Downloading summary statistics
In this tutorial we will work with summary statistics from UK Biobank GWAS for skin color (data field 1717) from the publicly available release by the Neale Lab (version 3, Manifest Release 20180731). This GWAS measured self-reported skin color as a categorical variable (very fair, fair, light olive, dark olive, brown, black). In this file the reported beta values show estimated effect size of alt allele.
cd ~/gwas_exercises/out
wget https://broad-ukb-sumstats-us-east-1.s3.amazonaws.com/round2/additive-tsvs/1717.gwas.imputed_v3.both_sexes.tsv.bgz -O 1717.gwas.imputed_v3.both_sexes.tsv.bgz
We will also download file contains annotations for each variant in the GWAS.
wget https://broad-ukb-sumstats-us-east-1.s3.amazonaws.com/round2/annotations/variants.tsv.bgz -O variants.tsv.bgz
The order of variants in variants.tsv file matches the order of variants in the 1717.gwas.imputed_v3.both_sexes.tsv file.
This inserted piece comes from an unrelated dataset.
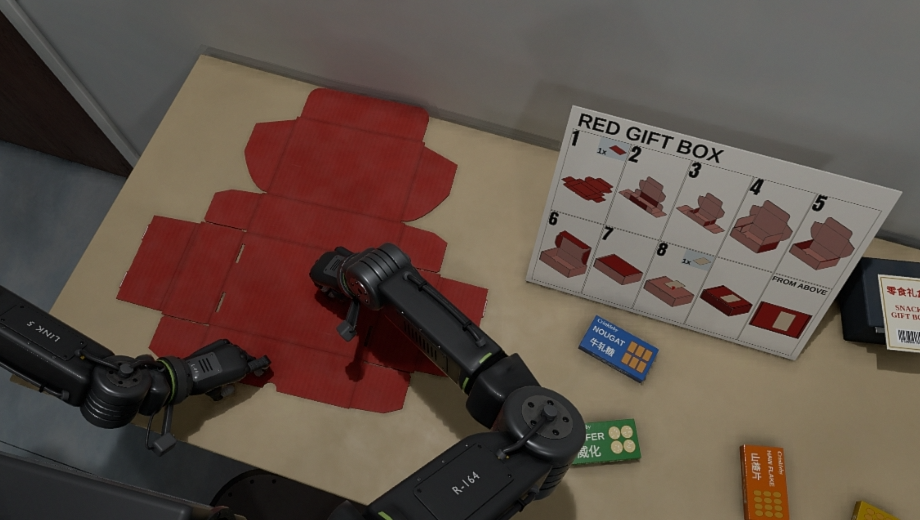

To join these annotations with a results file, we can either match on the "variant" field or simply paste the columns together (and extract from each file only columns relevant for us) e.g.
paste <(zcat variants.tsv.bgz | cut -f5,6) <(zcat 1717.gwas.imputed_v3.both_sexes.tsv.bgz | cut -f8,11) | awk '{print $2,$1,$3,$4}' > skincolor.tsv
QC summary statistics
We will extract only unique SNPs present in 1KGP from summary statistics.
echo -e "rsid\talt\tbeta\tpval" > skincolor_QC.tsv
grep -wf <(cut -f2 ../data/1kgp.bim) skincolor.tsv | awk '!seen[$1]++' >> skincolor_QC.tsv
Clumping
To identify genome-wide significant and independent SNPs, we will performe clumping using plink with 1000 Genomes Project as an LD reference panel.
And then performe clumping.
plink \
--bfile ../data/1kgp \
--clump skincolor_QC.tsv \
--clump-p1 5.0e-8 \
--clump-r2 0.5 \
--clump-kb 100 \
--clump-snp-field rsid \
--clump-field pval \
--out 1kgp
This will generate 1kgp.clumped file, containing the index SNPs after clumping is performed. We can extract the index SNP ID by performing the following command ($3 because the third column contains the SNP ID):
awk 'NR!=1{print $3}' 1kgp.clumped > 1kgp.clumped.snp
PGS calculation
plink \
--bfile ../data/1kgp \
--score skincolor_QC.tsv 1 2 3 sum header \
--extract 1kgp.clumped.snp \
--out pgs_1kgp
We can quickly sort based on the predicted value and see that there seem to be a geographic pattern. EUR samples tend to have lower values while AFR samples have higher values.
sort -gk 6 pgs_1kgp.profile
Homework
By default, if a genotype in the plink's --score is missing for a particular individual, then the expected value is imputed, i.e. based on the sample allele frequency. To change this behavior, we can add the flag --score-no-mean-imputation. Calculate PGS as above but this time add --score-no-mean-imputation and compare the results.
Since we do not have a dataset (independent from the discovery panel) with phenotypes we will not perform all the steps necessary for proper calculation of PGS. However, we can compare PGS scores across world populations. Still, we have to be aware that PRS are more accurate in European populations (in those that are better covered with GWAS), and thus we have to be careful when interpreting those results.
We can use R to inspect how this PGS is distributed across world populations.
Rscript --vanilla ../scripts/plot_pgs.R
Note
PRS available today are several times more accurate in individuals of European ancestry than other ancestries. This disparity is an inescapable consequence of Eurocentric biases in GWAS (Martin et al. 2019).